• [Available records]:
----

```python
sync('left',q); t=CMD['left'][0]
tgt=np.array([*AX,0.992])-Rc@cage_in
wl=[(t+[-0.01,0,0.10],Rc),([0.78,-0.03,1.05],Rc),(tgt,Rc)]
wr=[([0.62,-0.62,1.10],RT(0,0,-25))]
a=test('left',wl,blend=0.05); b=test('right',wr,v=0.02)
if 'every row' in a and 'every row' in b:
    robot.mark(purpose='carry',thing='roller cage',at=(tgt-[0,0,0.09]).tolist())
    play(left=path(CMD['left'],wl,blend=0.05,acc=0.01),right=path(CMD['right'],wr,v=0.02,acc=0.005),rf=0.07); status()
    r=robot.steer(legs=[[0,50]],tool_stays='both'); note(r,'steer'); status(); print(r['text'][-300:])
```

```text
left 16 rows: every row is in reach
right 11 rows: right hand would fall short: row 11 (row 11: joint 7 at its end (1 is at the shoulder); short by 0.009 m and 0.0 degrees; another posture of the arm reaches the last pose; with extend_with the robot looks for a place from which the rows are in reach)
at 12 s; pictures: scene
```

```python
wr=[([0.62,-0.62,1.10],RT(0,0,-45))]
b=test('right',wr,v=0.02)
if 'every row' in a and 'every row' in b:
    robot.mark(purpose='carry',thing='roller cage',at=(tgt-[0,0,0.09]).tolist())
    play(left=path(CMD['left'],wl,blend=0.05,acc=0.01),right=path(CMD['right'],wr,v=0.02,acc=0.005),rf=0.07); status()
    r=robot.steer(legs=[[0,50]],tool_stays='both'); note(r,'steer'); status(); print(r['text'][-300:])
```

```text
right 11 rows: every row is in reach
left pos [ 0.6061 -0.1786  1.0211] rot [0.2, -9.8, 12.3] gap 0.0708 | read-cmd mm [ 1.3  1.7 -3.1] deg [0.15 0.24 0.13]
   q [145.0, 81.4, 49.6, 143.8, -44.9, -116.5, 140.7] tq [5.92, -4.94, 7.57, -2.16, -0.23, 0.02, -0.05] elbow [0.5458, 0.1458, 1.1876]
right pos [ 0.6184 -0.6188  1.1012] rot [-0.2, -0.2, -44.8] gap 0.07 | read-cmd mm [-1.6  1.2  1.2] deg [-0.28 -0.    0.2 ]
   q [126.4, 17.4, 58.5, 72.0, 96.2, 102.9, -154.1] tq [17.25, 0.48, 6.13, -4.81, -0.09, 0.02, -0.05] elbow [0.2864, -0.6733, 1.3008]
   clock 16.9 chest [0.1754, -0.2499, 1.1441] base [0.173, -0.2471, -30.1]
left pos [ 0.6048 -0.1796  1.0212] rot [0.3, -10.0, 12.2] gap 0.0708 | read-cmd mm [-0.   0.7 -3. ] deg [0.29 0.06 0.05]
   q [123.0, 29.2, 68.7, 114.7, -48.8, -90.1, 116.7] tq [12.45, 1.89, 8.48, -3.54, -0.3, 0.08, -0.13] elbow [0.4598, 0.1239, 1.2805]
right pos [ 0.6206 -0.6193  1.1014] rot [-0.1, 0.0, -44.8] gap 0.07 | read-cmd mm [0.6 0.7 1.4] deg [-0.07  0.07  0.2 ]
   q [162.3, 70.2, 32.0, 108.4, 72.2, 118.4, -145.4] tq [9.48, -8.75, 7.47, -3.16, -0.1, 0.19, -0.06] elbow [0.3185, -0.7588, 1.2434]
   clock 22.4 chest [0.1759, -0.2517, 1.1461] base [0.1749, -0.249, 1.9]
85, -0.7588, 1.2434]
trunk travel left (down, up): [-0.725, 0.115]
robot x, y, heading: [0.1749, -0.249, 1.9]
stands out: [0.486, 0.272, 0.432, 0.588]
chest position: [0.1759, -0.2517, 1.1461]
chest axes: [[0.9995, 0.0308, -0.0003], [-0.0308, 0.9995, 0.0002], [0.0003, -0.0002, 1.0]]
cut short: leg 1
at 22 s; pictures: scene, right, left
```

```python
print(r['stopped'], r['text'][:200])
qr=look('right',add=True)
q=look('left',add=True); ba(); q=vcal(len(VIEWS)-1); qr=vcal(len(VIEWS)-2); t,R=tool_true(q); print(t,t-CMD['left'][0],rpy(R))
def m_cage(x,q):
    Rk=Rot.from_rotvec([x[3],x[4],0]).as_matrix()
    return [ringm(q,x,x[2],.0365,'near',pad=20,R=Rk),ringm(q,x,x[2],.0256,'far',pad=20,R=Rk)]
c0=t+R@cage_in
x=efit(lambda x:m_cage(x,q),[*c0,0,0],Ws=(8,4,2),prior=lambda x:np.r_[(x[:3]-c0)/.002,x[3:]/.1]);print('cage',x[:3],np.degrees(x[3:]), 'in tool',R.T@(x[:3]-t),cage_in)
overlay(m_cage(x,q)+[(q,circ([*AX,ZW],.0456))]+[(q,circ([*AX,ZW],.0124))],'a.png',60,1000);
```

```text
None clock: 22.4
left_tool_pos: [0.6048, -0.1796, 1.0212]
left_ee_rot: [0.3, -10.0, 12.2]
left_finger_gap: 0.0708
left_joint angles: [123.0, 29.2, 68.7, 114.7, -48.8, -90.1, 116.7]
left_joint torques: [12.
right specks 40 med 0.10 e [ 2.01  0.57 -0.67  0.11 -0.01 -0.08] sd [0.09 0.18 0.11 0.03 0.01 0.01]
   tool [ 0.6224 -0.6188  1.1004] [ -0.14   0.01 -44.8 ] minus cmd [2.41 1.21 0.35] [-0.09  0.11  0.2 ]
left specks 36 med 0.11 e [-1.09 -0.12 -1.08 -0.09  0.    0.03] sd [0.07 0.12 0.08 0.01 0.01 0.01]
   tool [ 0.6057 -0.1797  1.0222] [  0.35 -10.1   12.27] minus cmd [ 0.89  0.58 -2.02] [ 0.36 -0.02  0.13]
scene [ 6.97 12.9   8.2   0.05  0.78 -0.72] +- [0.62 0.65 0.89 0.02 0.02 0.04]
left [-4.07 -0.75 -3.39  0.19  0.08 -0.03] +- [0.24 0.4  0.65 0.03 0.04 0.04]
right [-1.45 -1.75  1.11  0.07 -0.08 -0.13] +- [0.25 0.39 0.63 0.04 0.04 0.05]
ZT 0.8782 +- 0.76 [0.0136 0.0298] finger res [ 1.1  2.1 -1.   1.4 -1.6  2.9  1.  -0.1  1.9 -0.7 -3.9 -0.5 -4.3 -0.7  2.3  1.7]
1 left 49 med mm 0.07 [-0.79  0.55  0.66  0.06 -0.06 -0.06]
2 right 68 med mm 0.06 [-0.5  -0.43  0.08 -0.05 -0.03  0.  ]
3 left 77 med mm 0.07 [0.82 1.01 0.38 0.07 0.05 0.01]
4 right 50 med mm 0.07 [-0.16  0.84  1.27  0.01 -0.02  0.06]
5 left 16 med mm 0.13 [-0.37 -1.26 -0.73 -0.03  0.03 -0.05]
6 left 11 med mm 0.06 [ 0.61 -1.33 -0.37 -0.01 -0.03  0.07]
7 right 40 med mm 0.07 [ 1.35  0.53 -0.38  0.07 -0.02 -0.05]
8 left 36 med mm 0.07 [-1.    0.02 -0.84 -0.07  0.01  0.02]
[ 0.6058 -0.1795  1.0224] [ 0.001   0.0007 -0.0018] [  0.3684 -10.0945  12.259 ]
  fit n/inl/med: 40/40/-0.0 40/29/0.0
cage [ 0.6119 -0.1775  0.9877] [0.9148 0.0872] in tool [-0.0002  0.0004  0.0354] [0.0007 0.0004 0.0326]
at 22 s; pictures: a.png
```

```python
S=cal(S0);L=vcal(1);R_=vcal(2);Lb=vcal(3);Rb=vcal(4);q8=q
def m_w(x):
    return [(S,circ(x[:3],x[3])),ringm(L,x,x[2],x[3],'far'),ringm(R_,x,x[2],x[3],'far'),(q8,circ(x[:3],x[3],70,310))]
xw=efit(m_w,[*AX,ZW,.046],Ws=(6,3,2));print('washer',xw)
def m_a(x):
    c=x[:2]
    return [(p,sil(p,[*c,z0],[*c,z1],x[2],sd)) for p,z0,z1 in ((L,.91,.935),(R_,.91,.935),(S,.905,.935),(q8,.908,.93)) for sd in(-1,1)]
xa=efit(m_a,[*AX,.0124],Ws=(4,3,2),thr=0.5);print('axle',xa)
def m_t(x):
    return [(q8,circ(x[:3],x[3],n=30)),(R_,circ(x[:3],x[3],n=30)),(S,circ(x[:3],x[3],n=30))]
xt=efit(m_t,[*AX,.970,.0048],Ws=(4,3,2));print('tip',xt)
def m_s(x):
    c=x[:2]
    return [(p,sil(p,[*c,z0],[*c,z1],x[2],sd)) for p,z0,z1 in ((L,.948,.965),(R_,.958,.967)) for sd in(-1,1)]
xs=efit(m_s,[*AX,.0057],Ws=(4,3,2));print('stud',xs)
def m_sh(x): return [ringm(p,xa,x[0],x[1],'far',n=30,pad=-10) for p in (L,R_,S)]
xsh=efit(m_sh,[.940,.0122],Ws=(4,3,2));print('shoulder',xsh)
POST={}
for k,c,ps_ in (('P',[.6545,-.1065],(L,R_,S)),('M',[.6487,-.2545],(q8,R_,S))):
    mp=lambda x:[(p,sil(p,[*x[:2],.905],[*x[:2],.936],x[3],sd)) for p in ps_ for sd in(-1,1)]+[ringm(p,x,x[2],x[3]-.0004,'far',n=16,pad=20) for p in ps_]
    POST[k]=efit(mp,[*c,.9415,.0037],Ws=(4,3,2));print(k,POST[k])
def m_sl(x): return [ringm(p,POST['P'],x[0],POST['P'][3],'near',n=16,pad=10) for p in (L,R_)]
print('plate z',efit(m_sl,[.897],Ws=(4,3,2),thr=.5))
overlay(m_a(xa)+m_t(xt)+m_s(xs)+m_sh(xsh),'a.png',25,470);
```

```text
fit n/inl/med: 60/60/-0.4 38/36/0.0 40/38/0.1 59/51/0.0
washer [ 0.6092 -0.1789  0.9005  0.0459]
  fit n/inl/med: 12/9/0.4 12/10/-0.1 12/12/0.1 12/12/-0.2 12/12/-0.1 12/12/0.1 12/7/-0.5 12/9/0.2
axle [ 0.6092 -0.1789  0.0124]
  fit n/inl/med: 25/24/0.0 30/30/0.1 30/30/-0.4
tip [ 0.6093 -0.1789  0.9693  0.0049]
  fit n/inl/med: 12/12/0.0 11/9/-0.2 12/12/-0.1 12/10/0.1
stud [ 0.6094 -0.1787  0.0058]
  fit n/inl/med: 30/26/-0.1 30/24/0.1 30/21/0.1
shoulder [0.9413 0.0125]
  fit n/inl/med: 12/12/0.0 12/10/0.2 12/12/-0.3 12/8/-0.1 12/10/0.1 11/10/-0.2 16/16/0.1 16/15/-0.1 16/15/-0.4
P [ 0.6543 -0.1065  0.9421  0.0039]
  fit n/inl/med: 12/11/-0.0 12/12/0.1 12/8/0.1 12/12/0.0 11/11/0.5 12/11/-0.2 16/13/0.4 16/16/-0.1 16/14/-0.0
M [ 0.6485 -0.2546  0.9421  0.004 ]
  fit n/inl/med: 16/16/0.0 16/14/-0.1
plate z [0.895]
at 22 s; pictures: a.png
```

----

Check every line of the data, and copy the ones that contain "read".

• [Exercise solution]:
left pos [ 0.6061 -0.1786  1.0211] rot [0.2, -9.8, 12.3] gap 0.0708 | read-cmd mm [ 1.3  1.7 -3.1] deg [0.15 0.24 0.13]
right pos [ 0.6184 -0.6188  1.1012] rot [-0.2, -0.2, -44.8] gap 0.07 | read-cmd mm [-1.6  1.2  1.2] deg [-0.28 -0.    0.2 ]
left pos [ 0.6048 -0.1796  1.0212] rot [0.3, -10.0, 12.2] gap 0.0708 | read-cmd mm [-0.   0.7 -3. ] deg [0.29 0.06 0.05]
right pos [ 0.6206 -0.6193  1.1014] rot [-0.1, 0.0, -44.8] gap 0.07 | read-cmd mm [0.6 0.7 1.4] deg [-0.07  0.07  0.2 ]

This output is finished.